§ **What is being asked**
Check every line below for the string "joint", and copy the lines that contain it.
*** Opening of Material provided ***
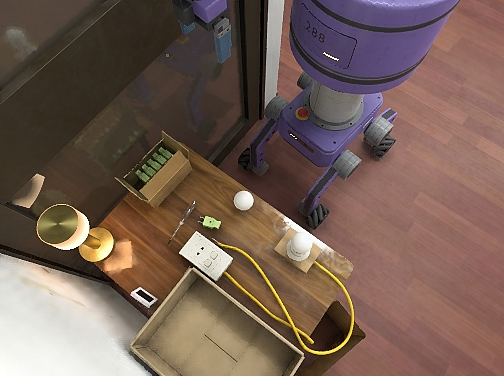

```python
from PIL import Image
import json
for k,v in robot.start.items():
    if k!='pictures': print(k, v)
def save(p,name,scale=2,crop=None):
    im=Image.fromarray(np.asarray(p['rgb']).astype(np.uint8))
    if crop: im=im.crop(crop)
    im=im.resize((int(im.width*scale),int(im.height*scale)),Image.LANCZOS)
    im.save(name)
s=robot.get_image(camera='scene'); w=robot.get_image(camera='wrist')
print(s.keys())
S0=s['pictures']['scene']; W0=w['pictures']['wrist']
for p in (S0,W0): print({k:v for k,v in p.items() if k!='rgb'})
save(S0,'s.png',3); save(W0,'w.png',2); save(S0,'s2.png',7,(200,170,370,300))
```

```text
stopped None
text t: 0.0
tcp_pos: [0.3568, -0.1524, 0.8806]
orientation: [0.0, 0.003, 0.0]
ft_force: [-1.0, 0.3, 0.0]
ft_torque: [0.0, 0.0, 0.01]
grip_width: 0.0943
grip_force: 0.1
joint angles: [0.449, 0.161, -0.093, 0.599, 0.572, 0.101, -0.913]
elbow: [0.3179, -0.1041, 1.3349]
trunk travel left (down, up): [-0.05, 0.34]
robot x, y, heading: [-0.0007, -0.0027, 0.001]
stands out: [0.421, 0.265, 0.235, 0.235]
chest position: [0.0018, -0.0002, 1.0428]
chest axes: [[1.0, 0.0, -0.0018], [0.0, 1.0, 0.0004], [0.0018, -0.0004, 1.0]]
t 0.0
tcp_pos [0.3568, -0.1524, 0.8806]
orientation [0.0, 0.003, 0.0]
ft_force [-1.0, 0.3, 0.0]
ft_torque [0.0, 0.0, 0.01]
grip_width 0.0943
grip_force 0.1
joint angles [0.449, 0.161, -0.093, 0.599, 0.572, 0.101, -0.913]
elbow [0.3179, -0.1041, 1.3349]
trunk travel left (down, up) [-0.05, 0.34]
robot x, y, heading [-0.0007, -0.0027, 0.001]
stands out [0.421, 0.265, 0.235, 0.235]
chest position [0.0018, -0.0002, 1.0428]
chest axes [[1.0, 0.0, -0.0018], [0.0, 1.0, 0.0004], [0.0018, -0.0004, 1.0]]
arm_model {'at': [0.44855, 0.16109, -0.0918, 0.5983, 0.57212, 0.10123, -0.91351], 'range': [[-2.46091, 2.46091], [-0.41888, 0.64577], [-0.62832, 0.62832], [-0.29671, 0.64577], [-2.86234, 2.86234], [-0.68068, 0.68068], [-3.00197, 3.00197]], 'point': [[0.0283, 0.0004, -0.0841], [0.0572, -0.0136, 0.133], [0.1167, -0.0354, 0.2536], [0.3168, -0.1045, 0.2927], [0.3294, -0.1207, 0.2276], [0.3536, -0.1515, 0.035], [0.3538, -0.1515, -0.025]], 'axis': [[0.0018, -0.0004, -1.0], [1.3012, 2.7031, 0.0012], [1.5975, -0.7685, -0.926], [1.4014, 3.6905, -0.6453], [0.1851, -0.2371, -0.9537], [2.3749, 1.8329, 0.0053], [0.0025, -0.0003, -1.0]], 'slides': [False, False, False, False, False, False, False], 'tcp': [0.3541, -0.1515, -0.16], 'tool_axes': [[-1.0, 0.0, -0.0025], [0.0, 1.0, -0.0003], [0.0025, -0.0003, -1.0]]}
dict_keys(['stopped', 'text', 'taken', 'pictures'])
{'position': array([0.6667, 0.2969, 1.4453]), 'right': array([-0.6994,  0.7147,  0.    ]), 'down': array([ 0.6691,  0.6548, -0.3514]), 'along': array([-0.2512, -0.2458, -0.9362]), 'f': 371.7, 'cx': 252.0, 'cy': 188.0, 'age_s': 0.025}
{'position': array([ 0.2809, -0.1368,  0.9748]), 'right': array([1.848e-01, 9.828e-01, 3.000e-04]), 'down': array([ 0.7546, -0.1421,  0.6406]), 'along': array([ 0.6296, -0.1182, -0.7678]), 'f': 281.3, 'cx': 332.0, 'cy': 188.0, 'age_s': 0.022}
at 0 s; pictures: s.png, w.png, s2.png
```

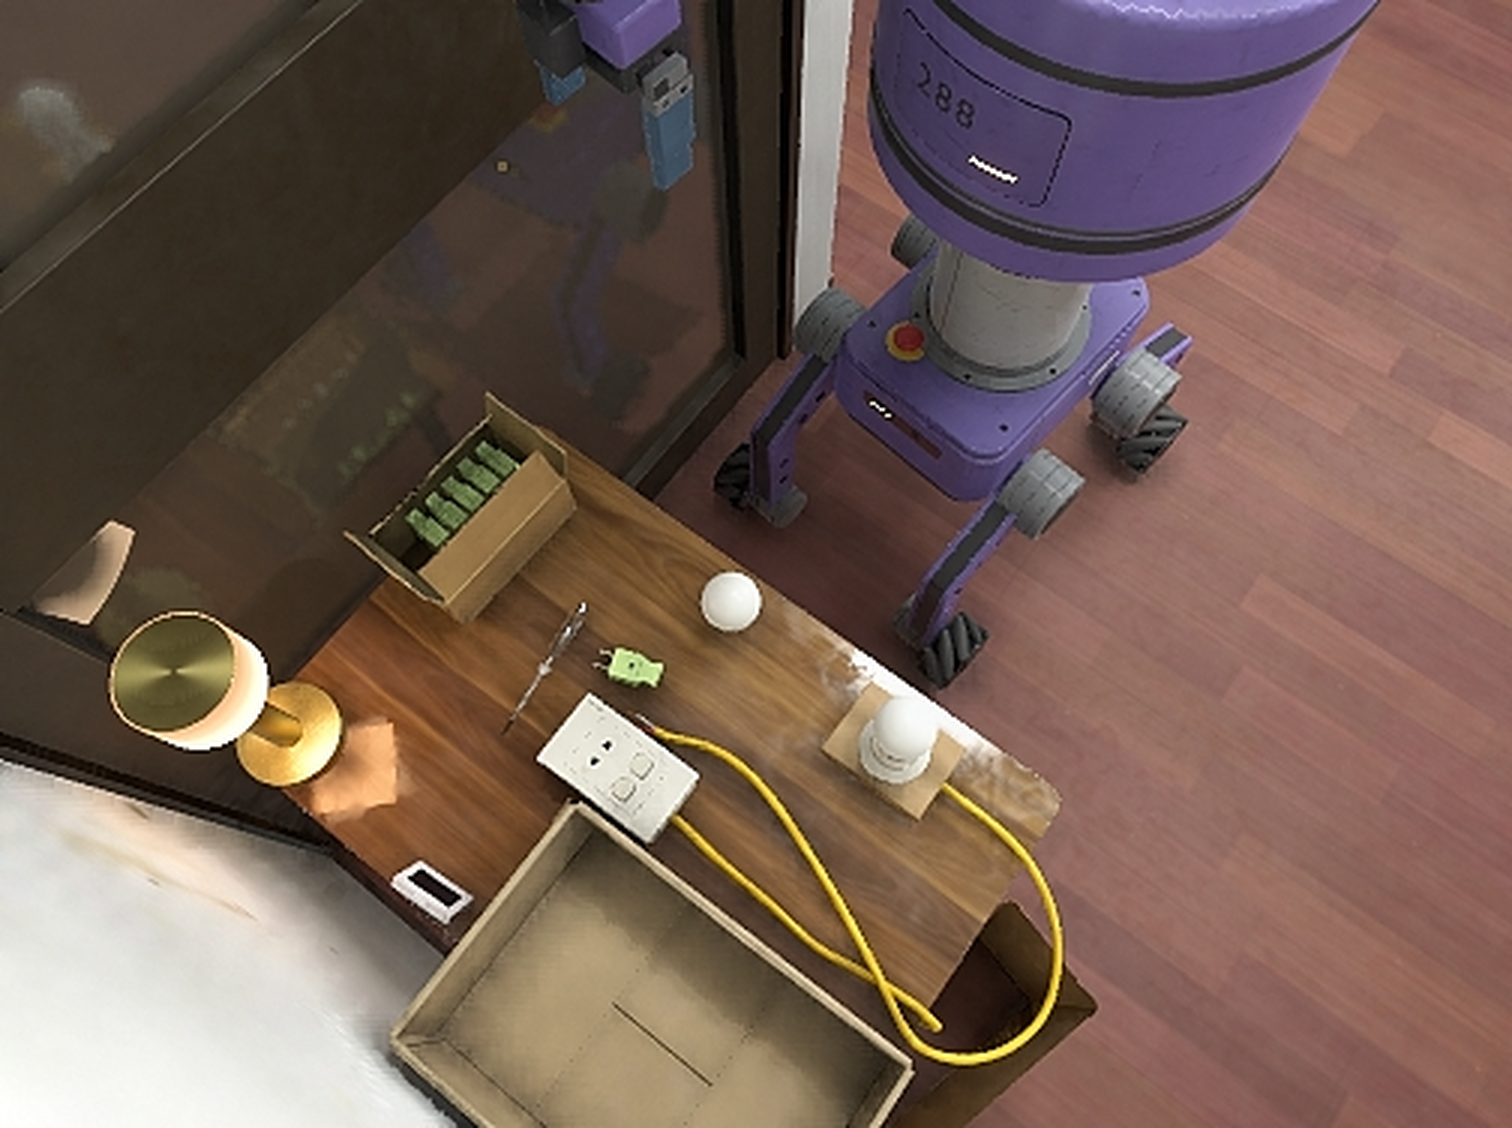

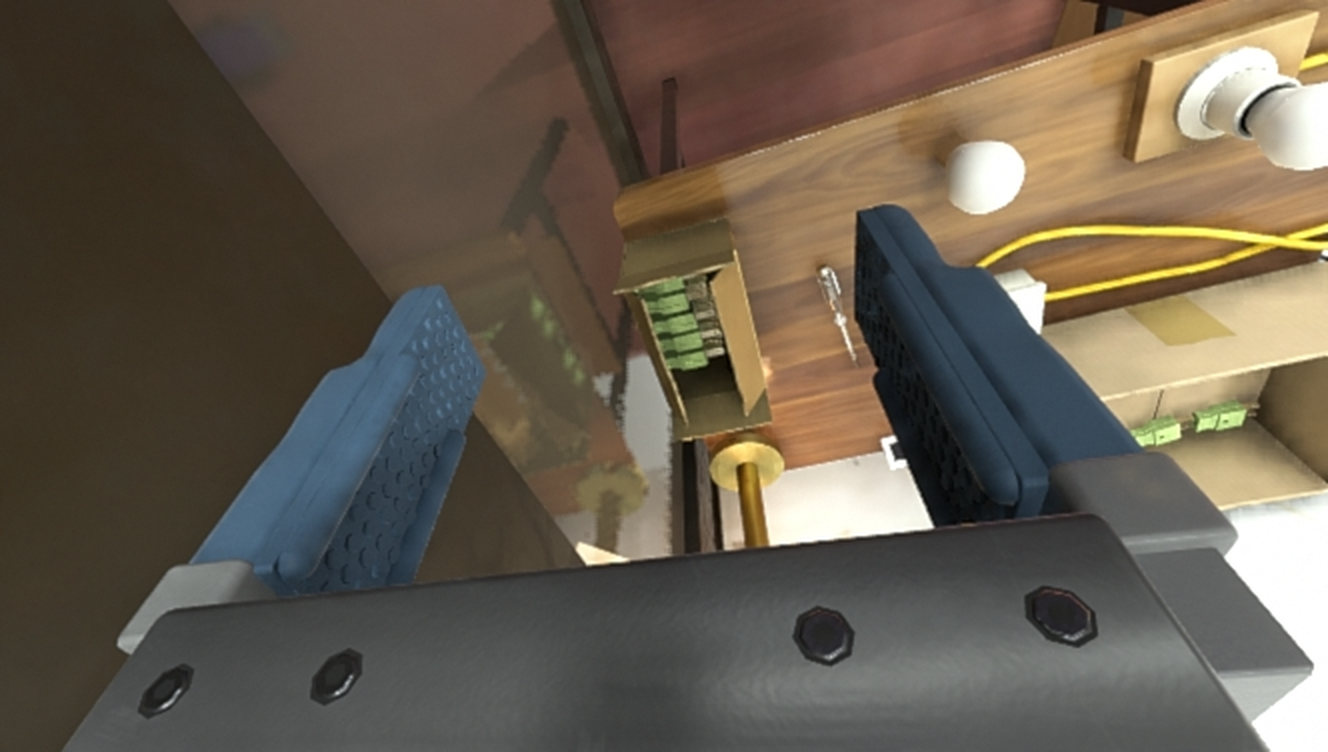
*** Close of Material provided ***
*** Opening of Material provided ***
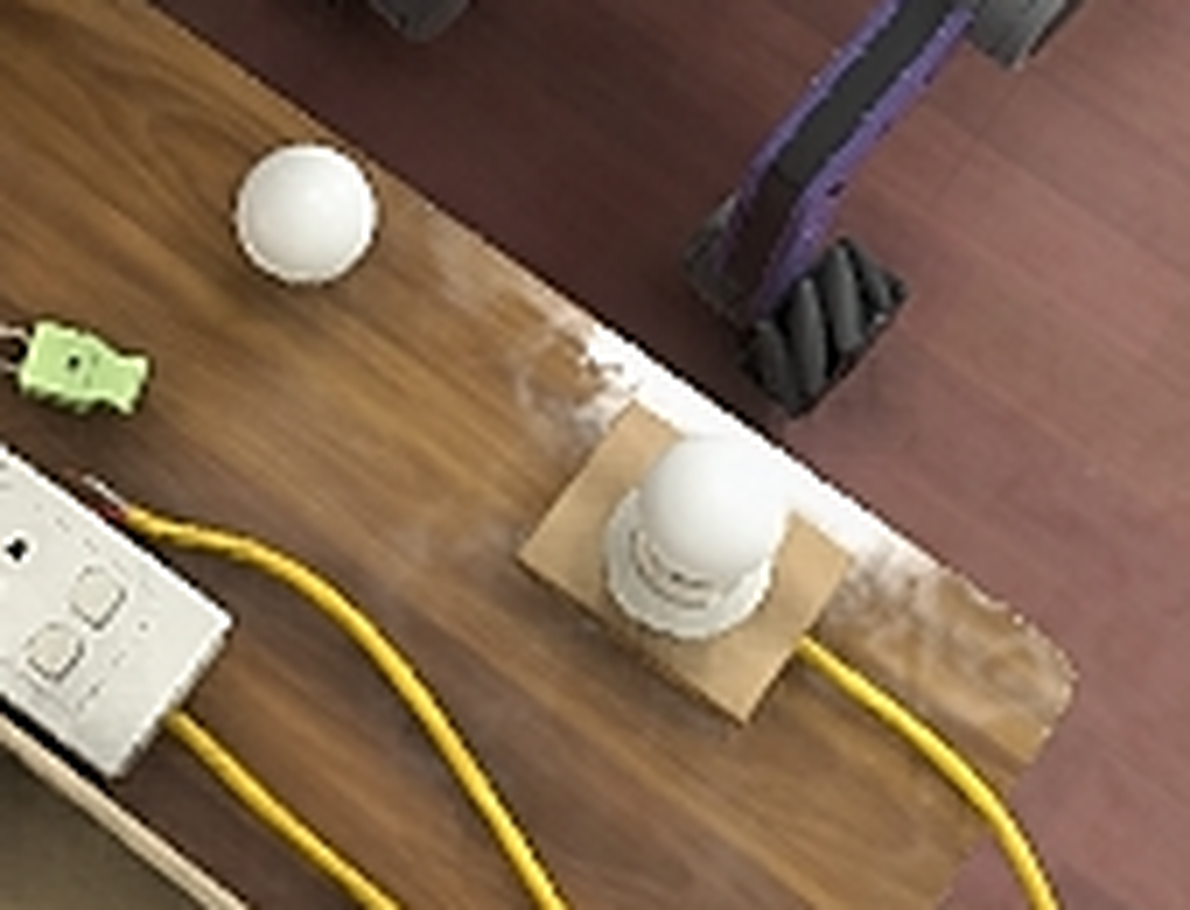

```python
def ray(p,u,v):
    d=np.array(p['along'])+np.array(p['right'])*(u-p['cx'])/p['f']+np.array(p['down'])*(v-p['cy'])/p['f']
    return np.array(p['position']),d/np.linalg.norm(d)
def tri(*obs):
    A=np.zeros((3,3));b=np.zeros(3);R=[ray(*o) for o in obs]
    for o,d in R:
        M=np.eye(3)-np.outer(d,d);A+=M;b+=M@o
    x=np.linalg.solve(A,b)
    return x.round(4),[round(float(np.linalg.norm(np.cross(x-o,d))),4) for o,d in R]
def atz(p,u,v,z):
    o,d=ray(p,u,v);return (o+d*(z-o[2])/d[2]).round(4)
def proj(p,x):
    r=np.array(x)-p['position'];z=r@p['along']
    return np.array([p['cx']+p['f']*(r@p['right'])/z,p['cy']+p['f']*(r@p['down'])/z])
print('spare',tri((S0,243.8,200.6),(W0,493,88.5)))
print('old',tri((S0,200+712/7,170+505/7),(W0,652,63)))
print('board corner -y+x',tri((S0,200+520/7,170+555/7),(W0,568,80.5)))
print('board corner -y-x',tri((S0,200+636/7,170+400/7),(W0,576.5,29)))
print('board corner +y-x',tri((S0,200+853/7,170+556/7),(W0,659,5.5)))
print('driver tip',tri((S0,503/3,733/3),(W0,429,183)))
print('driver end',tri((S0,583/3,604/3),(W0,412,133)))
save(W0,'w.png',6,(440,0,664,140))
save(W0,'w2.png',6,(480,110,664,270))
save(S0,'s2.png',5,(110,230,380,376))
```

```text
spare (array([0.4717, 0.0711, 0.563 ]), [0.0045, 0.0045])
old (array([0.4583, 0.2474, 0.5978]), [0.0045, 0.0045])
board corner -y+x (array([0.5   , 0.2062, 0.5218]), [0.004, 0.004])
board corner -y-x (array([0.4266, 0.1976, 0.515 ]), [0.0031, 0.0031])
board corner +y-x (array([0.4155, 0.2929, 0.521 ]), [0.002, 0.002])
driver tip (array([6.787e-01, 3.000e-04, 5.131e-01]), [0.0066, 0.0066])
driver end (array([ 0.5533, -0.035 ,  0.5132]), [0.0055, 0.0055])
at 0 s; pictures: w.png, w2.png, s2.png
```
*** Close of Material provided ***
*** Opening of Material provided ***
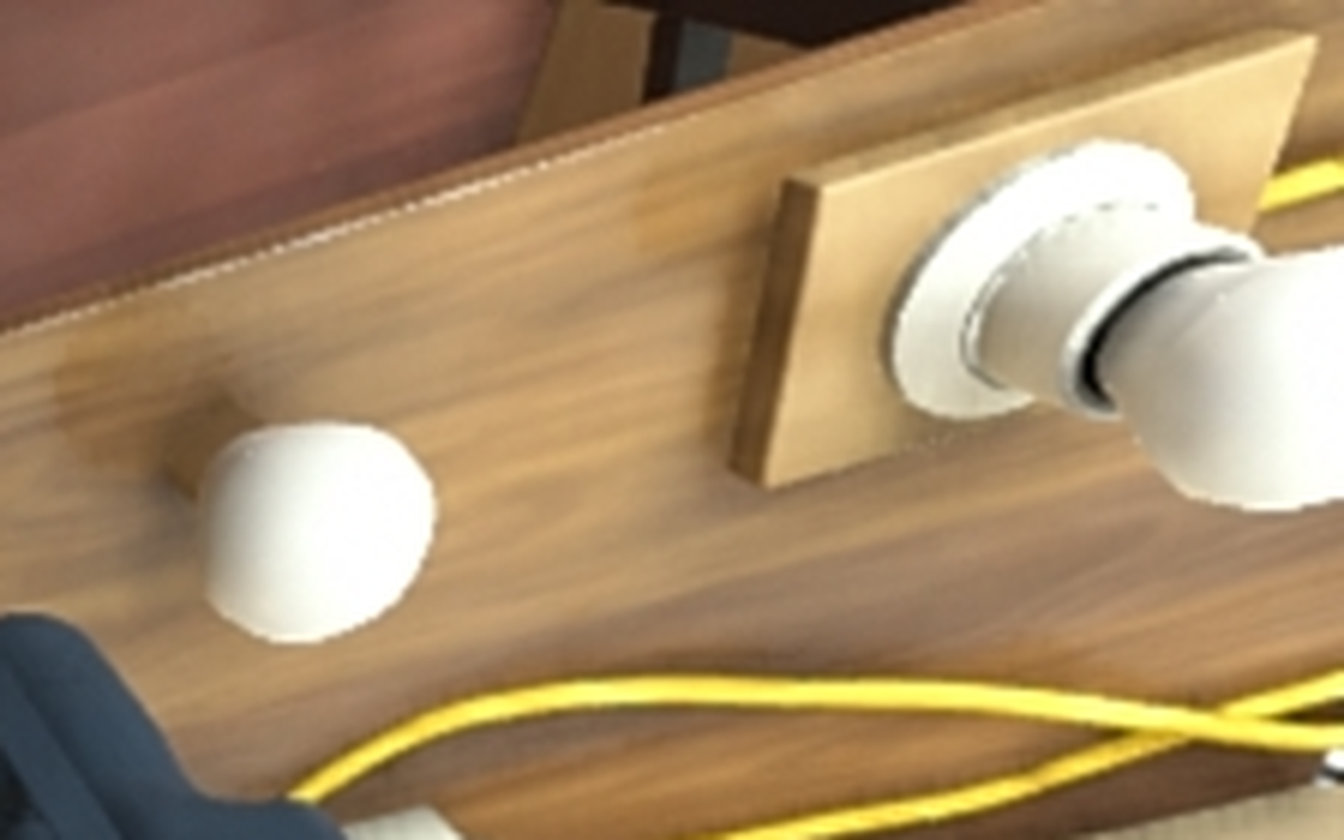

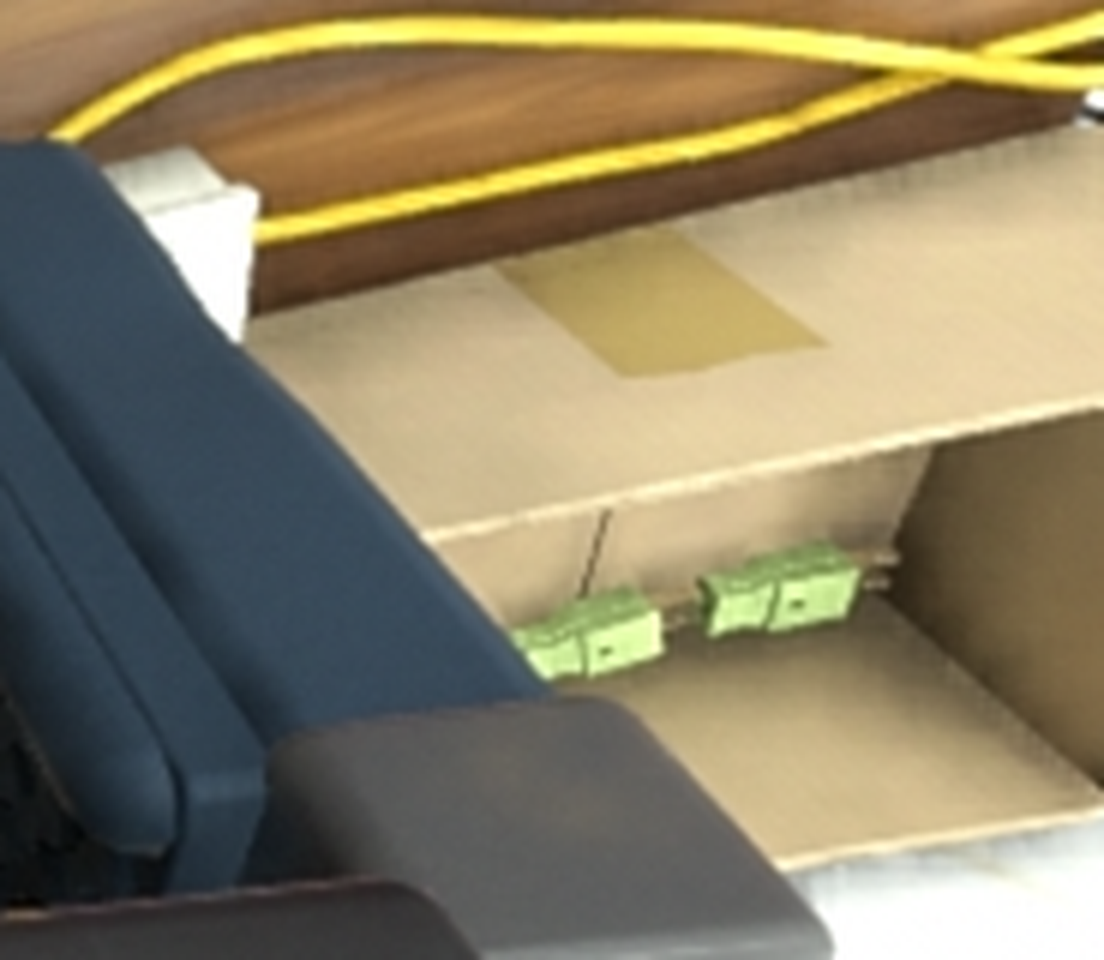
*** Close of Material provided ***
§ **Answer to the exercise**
joint angles: [0.449, 0.161, -0.093, 0.599, 0.572, 0.101, -0.913]
joint angles [0.449, 0.161, -0.093, 0.599, 0.572, 0.101, -0.913]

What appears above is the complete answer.